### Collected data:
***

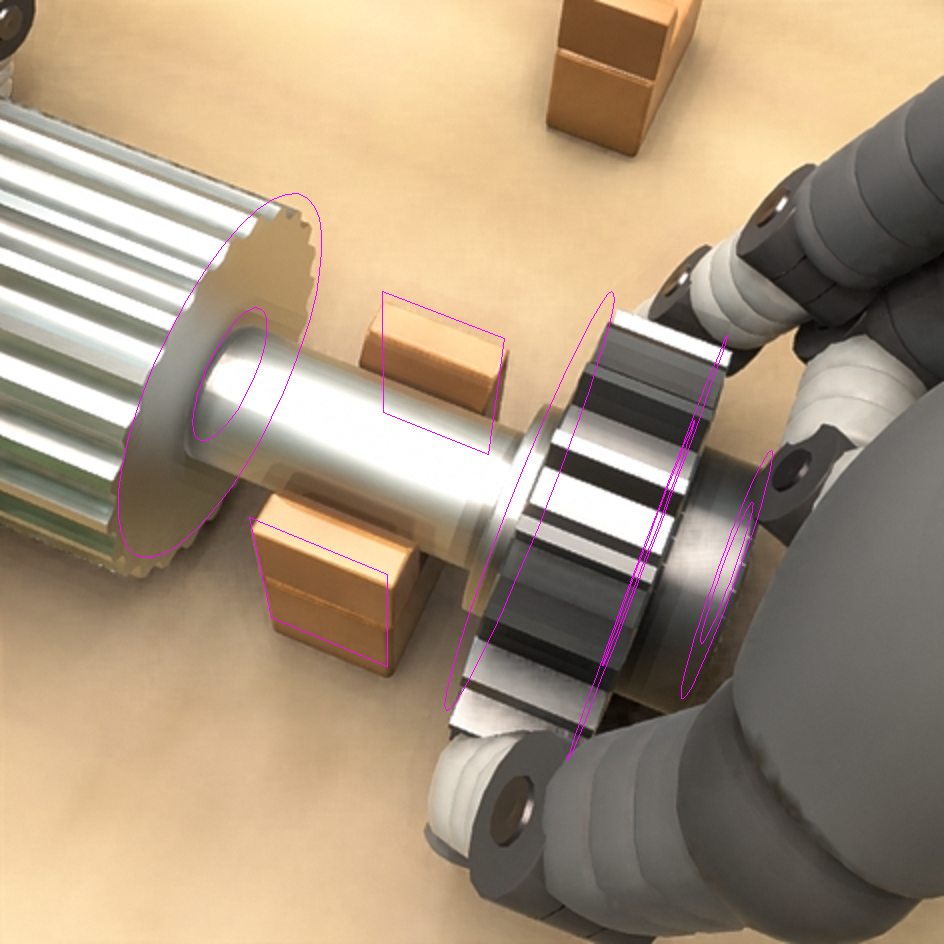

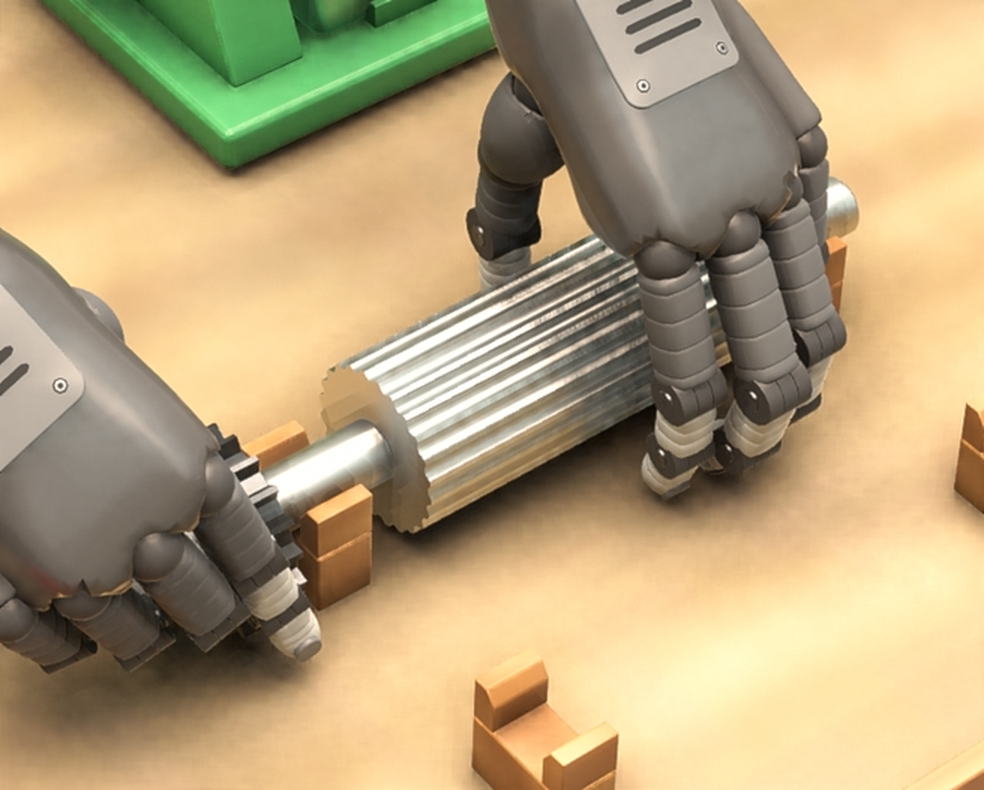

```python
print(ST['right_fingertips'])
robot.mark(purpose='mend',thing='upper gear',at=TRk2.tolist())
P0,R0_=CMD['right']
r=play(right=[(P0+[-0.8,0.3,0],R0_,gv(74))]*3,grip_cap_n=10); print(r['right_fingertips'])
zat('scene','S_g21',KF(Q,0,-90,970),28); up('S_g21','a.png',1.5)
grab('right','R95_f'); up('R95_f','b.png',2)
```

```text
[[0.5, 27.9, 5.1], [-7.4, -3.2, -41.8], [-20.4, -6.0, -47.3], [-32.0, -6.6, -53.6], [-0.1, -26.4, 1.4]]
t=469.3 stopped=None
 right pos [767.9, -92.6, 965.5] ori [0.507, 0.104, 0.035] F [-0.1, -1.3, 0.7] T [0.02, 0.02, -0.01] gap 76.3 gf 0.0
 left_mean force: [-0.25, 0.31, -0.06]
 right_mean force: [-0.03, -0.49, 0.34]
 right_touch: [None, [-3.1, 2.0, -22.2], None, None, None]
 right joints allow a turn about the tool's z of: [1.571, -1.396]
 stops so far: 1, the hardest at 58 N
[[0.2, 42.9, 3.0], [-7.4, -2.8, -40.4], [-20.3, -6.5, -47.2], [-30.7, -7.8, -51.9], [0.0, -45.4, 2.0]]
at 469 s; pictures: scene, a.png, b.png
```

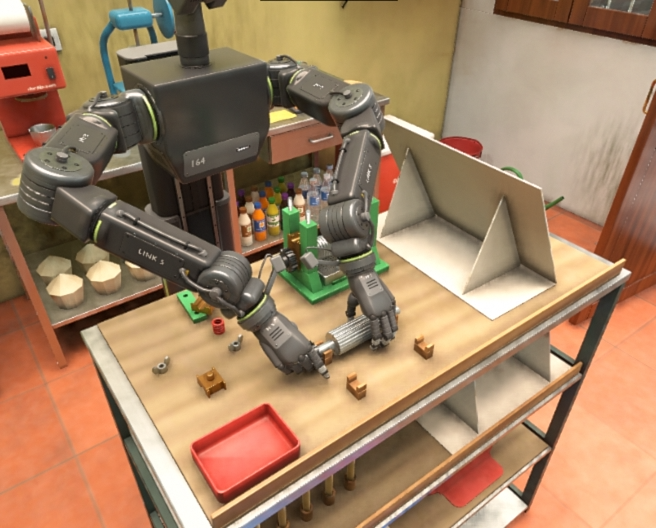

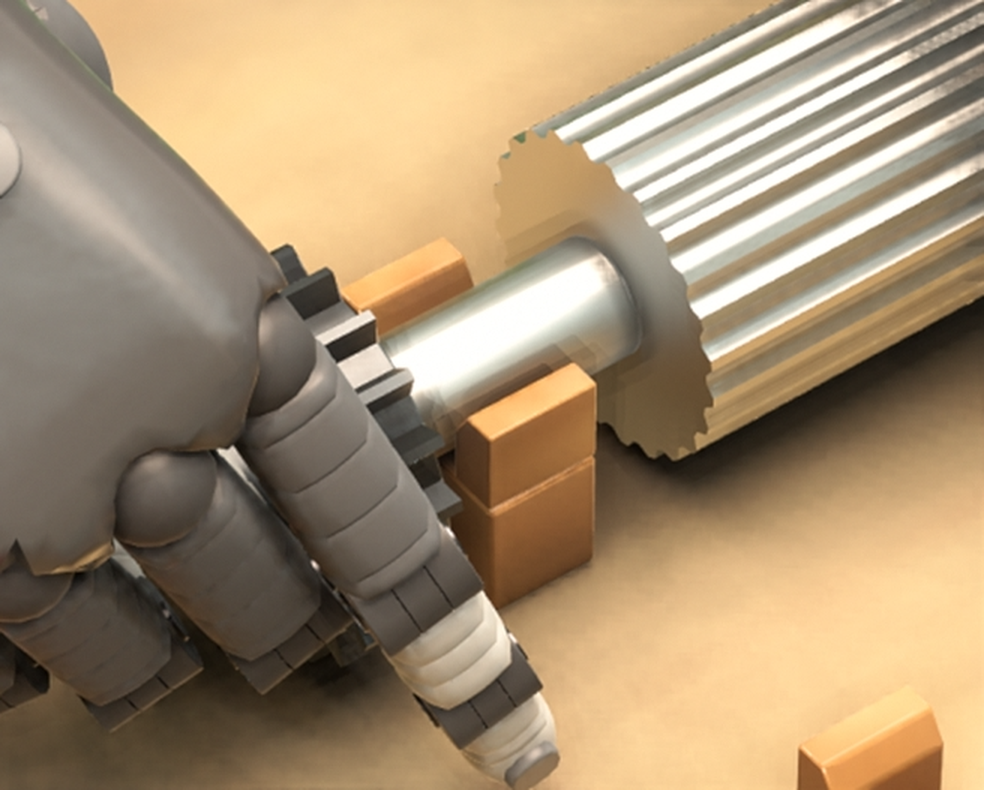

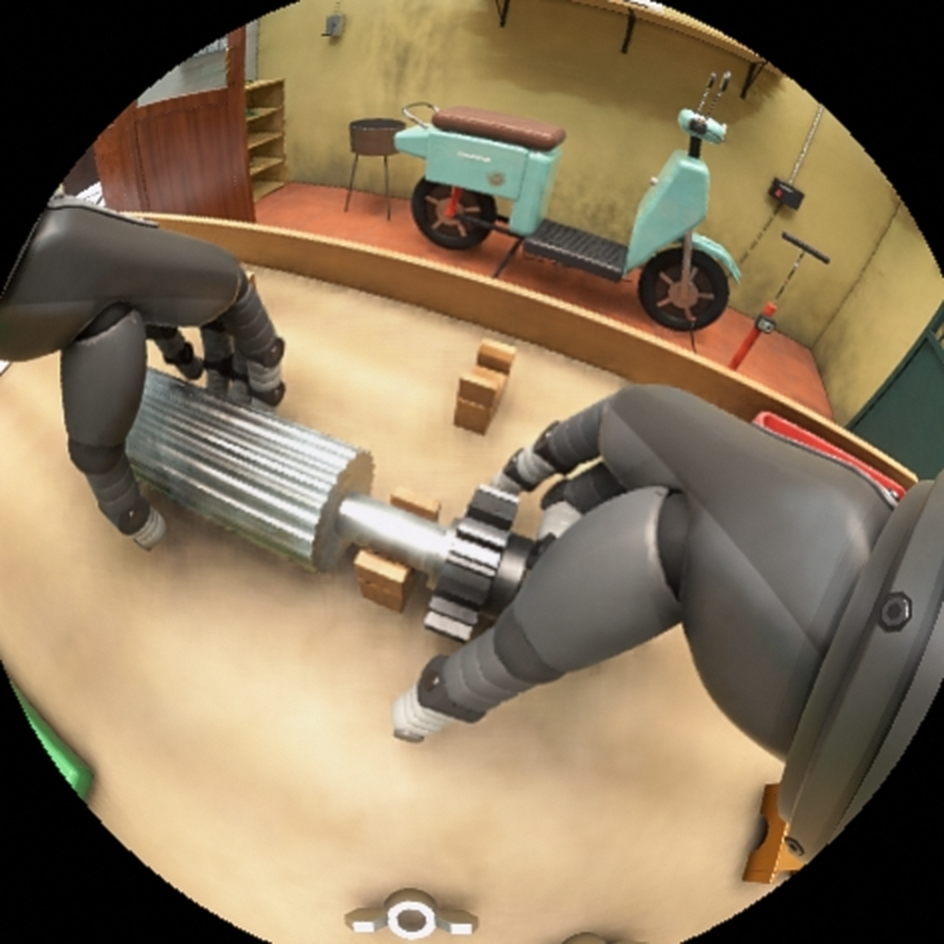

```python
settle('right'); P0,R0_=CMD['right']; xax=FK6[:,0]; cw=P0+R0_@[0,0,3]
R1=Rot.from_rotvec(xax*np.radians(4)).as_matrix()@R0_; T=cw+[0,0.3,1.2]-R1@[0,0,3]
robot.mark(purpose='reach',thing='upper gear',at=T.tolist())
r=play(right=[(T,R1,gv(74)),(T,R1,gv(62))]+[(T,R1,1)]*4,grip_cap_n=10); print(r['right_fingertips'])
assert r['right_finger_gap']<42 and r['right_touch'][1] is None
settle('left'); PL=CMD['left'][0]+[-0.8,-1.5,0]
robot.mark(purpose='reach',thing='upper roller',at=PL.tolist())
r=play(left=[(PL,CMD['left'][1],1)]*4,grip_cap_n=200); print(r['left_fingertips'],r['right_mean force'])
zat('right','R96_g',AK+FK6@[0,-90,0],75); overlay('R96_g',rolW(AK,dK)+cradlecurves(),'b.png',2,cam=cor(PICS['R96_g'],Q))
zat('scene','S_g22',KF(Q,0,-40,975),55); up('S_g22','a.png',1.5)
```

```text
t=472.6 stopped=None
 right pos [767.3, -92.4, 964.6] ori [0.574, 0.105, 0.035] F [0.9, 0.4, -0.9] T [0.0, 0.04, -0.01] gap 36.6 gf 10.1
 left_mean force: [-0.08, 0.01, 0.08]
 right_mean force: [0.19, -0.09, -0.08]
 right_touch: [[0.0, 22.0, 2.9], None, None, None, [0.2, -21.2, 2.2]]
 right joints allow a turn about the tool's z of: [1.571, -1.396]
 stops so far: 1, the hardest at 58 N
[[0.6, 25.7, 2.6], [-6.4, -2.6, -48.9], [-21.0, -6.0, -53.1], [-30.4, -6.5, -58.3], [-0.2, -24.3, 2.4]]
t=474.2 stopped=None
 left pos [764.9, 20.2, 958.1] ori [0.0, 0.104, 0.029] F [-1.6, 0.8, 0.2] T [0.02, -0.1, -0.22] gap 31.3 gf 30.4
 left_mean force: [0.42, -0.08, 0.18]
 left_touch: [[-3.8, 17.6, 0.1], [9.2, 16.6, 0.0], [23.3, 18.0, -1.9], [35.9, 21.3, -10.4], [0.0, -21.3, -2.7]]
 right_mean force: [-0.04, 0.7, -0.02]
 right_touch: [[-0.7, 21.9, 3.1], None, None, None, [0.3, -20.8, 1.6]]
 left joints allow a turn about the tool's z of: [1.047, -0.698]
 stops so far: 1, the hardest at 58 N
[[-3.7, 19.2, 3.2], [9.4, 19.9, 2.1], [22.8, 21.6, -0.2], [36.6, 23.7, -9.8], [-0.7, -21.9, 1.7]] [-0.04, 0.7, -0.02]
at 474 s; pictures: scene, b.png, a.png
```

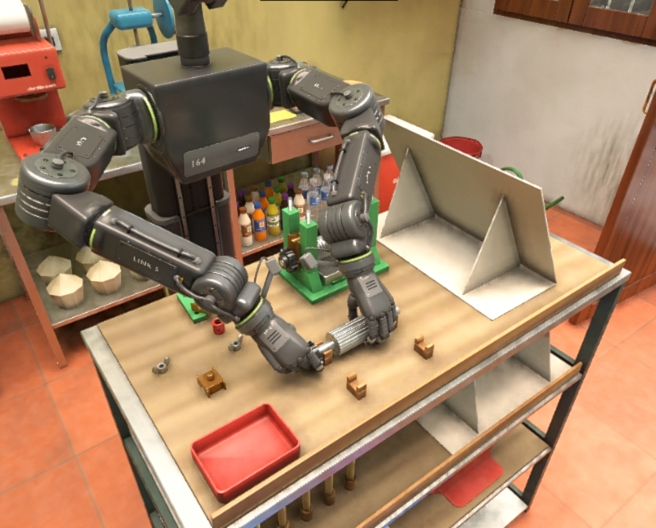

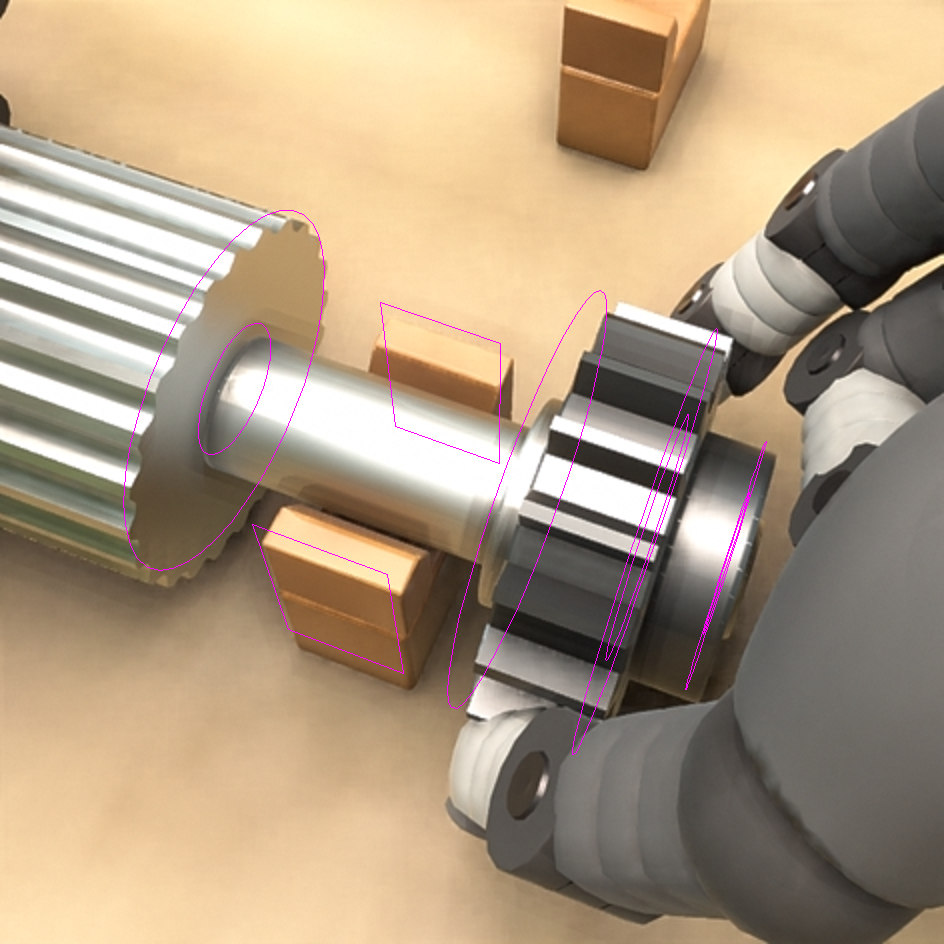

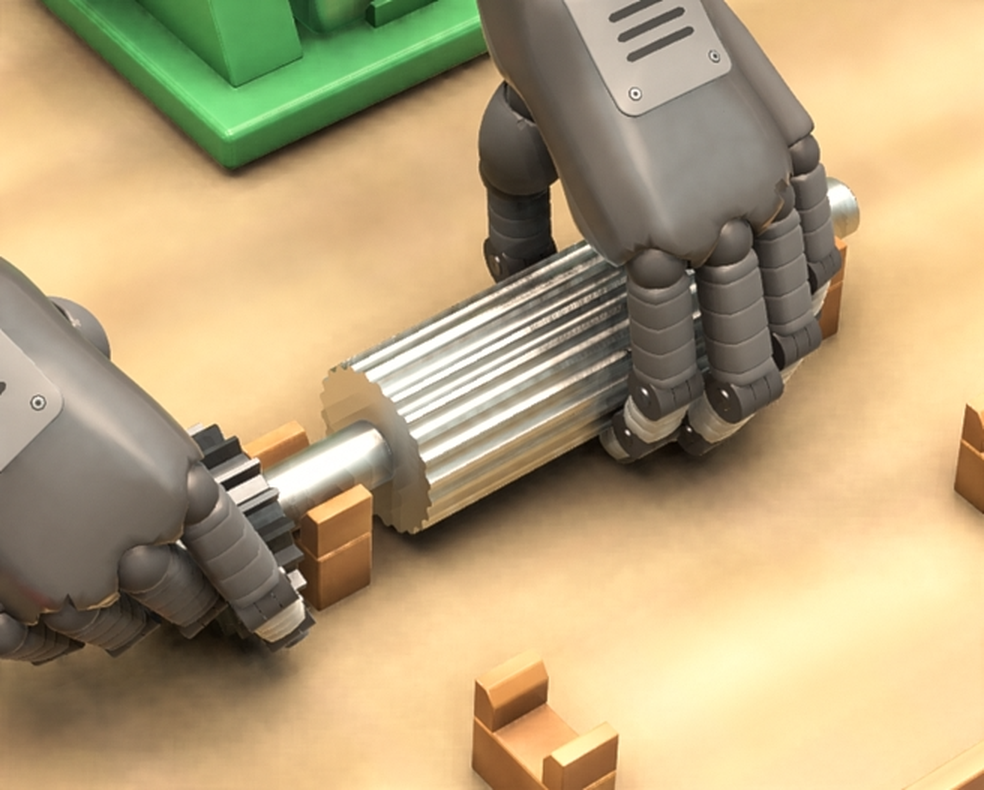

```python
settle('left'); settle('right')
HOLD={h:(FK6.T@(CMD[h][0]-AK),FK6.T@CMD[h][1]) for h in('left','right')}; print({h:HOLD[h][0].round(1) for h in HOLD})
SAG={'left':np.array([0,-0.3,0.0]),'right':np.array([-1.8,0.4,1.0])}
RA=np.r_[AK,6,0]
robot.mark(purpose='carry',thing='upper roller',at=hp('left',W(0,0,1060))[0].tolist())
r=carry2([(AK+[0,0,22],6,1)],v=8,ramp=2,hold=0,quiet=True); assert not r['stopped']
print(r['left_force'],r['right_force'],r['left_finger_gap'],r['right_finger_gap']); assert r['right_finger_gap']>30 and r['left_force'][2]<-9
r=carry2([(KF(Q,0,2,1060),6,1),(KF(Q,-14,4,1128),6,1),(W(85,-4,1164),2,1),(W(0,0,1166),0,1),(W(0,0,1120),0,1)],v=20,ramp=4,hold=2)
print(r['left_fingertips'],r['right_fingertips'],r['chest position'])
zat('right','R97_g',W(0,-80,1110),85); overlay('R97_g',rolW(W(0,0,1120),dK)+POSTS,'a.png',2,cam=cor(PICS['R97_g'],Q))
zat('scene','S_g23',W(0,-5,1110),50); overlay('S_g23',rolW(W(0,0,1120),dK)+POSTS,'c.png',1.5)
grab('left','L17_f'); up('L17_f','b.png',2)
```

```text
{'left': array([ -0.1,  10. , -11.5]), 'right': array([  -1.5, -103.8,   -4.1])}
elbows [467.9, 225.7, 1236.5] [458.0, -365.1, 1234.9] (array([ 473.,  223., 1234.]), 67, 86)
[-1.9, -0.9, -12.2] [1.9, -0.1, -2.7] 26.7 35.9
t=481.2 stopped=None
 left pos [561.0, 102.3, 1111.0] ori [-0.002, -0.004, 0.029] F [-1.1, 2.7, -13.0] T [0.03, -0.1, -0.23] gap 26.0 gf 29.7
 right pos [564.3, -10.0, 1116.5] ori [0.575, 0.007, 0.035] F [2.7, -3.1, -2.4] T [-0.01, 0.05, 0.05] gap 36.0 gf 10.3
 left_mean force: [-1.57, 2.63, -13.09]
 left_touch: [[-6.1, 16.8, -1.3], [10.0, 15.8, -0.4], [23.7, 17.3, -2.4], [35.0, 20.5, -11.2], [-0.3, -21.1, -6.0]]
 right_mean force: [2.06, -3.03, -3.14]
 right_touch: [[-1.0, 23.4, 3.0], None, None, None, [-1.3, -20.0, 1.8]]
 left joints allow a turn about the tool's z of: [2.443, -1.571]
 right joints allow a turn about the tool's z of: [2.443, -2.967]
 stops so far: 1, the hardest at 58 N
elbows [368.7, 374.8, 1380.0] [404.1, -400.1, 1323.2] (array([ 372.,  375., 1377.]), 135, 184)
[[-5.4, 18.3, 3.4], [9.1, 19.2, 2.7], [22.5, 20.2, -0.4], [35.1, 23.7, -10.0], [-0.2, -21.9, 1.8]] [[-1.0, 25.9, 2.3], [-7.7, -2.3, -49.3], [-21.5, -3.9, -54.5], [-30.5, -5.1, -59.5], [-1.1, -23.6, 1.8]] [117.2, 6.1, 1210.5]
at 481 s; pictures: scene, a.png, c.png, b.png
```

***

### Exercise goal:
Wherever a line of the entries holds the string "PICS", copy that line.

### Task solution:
zat('right','R96_g',AK+FK6@[0,-90,0],75); overlay('R96_g',rolW(AK,dK)+cradlecurves(),'b.png',2,cam=cor(PICS['R96_g'],Q))
zat('right','R97_g',W(0,-80,1110),85); overlay('R97_g',rolW(W(0,0,1120),dK)+POSTS,'a.png',2,cam=cor(PICS['R97_g'],Q))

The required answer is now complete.